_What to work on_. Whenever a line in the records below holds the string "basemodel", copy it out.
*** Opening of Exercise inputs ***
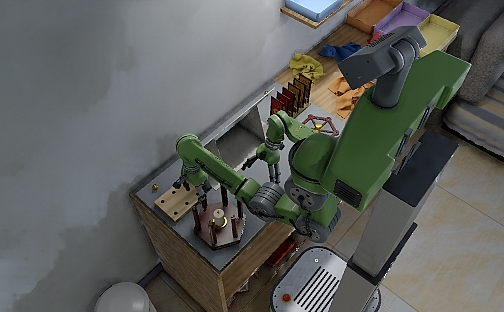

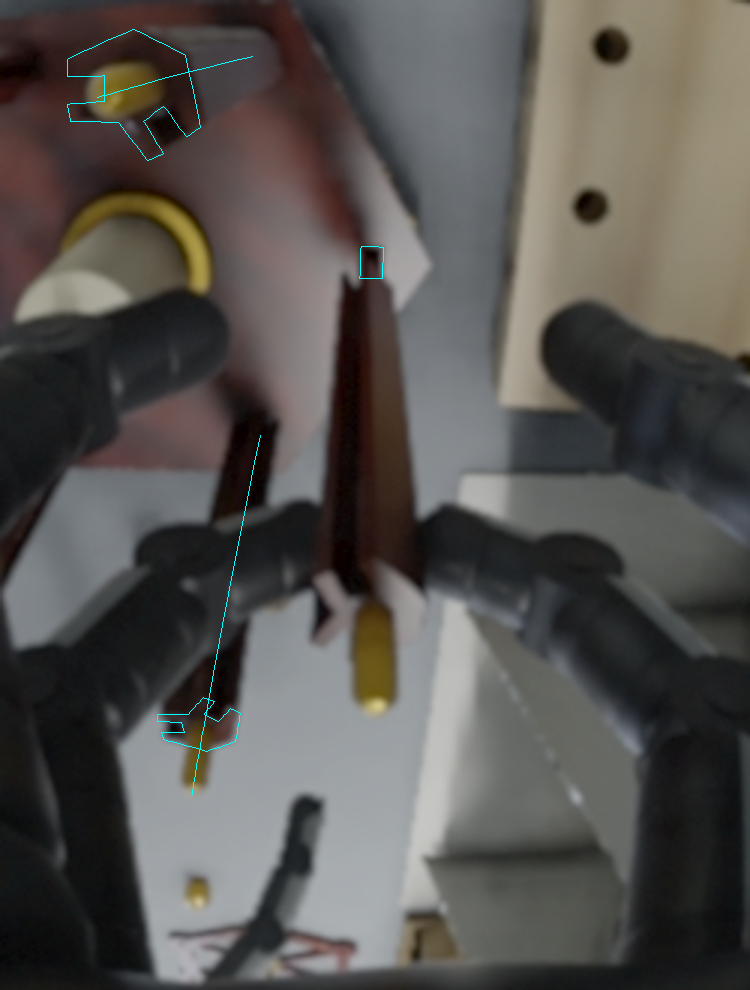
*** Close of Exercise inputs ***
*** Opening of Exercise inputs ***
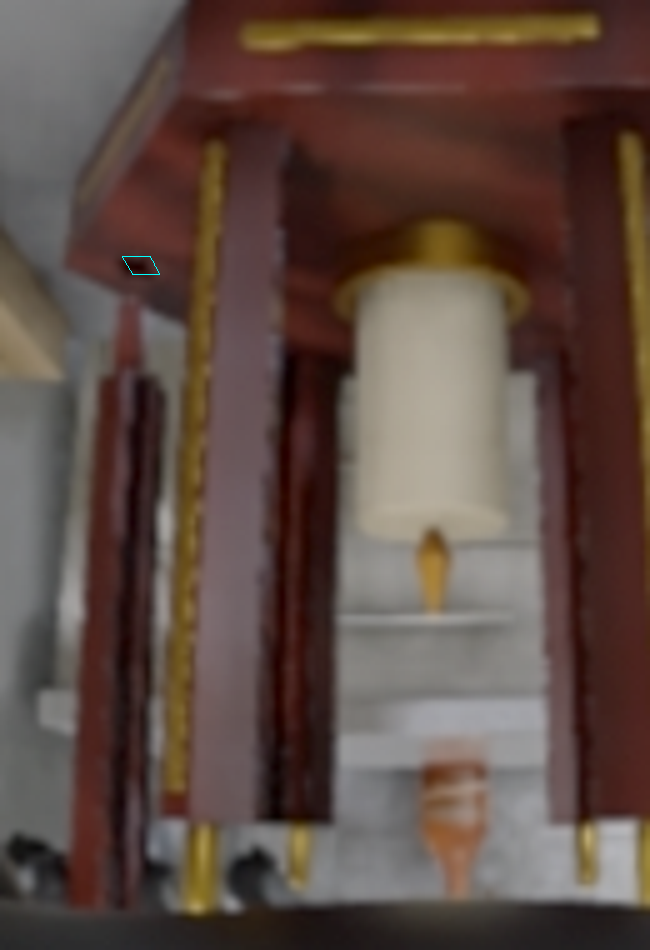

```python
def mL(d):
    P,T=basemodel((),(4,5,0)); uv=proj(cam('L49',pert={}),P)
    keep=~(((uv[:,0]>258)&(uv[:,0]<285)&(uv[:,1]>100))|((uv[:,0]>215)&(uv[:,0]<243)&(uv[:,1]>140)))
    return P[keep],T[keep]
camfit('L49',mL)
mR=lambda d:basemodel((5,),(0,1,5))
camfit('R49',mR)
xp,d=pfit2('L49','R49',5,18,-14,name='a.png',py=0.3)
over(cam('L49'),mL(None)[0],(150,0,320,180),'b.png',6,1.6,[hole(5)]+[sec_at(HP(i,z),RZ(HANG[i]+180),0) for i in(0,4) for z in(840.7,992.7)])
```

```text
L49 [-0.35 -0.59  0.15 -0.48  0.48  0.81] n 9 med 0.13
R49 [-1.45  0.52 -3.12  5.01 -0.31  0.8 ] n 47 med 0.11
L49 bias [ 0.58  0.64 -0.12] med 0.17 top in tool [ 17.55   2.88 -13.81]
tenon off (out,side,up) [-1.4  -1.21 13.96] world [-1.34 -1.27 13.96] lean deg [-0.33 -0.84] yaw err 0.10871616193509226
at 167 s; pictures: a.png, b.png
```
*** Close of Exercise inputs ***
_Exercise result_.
    P,T=basemodel((),(4,5,0)); uv=proj(cam('L49',pert={}),P)
mR=lambda d:basemodel((5,),(0,1,5))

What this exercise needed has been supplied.